Aussi, le vieil overman se promettait-il bien que, si ce mariage se faisait, ce jour-là, il y aurait à Coal-city une fête qui ferait époque pour les mineurs de la Nouvelle-Aberfoyle.

Simon Ford ne savait pas si bien dire !

Il faut ajouter qu’un autre encore désirait non moins ardemment cette union de Nell et d’Harry. C’était l’ingénieur James Starr. Certes, le bonheur de ces deux jeunes gens, il le voulait par-dessus tout. Mais un mobile, d’un intérêt plus général, peut-être, le poussait aussi dans ce sens.

On le sait, James Starr avait conservé certaines appréhensions, bien que rien dans le présent ne les justifiât plus. Cependant, ce qui avait été pouvait être encore. Ce mystère de la nouvelle houillère, Nell était évidemment la seule à le connaître. Or, si l’avenir devait réserver de nouveaux dangers aux mineurs d’Aberfoyle, comment se mettre en garde contre de telles éventualités, sans en savoir au moins la cause ?

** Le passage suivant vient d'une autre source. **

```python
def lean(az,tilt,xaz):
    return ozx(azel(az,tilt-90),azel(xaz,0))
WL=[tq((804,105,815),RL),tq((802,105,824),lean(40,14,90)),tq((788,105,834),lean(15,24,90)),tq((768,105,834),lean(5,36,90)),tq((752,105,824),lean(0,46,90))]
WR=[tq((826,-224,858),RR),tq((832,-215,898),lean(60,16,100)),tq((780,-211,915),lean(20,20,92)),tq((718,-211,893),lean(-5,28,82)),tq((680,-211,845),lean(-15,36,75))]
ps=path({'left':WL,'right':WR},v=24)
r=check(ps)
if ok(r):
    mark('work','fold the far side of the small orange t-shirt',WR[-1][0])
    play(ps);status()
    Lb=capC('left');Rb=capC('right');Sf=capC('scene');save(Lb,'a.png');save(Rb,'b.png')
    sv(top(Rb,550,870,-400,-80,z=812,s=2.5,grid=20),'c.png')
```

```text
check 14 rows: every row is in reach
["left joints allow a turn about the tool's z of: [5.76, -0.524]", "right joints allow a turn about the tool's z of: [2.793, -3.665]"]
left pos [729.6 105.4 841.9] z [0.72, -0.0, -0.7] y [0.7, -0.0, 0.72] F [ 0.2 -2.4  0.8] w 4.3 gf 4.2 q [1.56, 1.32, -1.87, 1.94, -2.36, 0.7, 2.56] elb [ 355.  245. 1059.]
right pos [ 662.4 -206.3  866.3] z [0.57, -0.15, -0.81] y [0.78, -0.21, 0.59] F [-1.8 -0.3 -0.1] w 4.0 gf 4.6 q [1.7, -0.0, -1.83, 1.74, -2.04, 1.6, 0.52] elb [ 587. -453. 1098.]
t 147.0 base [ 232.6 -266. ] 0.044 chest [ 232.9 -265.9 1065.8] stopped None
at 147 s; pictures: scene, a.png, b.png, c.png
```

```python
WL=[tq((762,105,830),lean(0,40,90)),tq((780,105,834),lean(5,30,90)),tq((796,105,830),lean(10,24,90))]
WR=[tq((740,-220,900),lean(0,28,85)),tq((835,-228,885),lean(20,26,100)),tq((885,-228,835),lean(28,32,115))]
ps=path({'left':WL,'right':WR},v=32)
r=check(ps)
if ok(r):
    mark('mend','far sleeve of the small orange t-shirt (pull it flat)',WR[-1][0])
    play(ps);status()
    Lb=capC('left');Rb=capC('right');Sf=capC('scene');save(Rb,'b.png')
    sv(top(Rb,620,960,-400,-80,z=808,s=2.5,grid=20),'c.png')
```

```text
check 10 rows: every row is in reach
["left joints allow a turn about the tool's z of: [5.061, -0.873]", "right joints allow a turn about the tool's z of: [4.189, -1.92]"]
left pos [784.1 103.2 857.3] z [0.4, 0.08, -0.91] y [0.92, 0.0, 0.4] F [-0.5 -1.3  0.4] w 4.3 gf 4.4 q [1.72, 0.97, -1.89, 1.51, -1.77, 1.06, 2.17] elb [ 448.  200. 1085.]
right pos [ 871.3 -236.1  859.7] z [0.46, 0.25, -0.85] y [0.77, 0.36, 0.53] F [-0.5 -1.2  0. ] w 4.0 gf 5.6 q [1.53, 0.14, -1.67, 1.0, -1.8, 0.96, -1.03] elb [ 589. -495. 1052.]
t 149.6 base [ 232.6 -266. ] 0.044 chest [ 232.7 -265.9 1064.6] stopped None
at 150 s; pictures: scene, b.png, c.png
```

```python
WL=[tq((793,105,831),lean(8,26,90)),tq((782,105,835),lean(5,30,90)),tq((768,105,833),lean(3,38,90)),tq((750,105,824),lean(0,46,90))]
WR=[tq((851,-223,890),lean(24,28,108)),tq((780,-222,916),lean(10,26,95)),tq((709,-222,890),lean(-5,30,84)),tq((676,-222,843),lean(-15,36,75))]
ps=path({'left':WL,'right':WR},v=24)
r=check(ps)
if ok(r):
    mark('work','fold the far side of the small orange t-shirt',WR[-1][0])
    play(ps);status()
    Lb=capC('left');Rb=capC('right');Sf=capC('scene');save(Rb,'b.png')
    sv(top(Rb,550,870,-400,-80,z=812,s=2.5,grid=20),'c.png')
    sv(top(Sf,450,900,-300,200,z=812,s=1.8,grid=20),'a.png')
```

« Nell n’a pas voulu parler, répétait souvent James Starr, mais ce qu’elle a tu jusqu’ici à tout autre, elle ne saurait le taire longtemps à son mari ! Le danger menacerait Harry comme il nous menacerait nous-mêmes. Donc, un mariage qui doit donner le bonheur aux époux et la sécurité à leurs amis, est un bon mariage, ou il ne s’en fera jamais ici-bas ! »

Ainsi raisonnait, non sans quelque logique, l’ingénieur James Starr. Ce raisonnement, il le communiqua même au vieux Simon, qui ne fut pas sans le goûter. Rien ne semblait donc devoir s’opposer à ce qu’Harry devînt l’époux de Nell.

Et qui donc l’aurait pu ? Harry et Nell s’aimaient. Les vieux parents ne rêvaient pas d’autre compagne pour leur fils. Les camarades d’Harry enviaient son bonheur, tout en reconnaissant qu’il lui était bien dû. La jeune fille ne relevait que d’elle-même et n’avait d’autre consentement à obtenir que celui de son propre cœur.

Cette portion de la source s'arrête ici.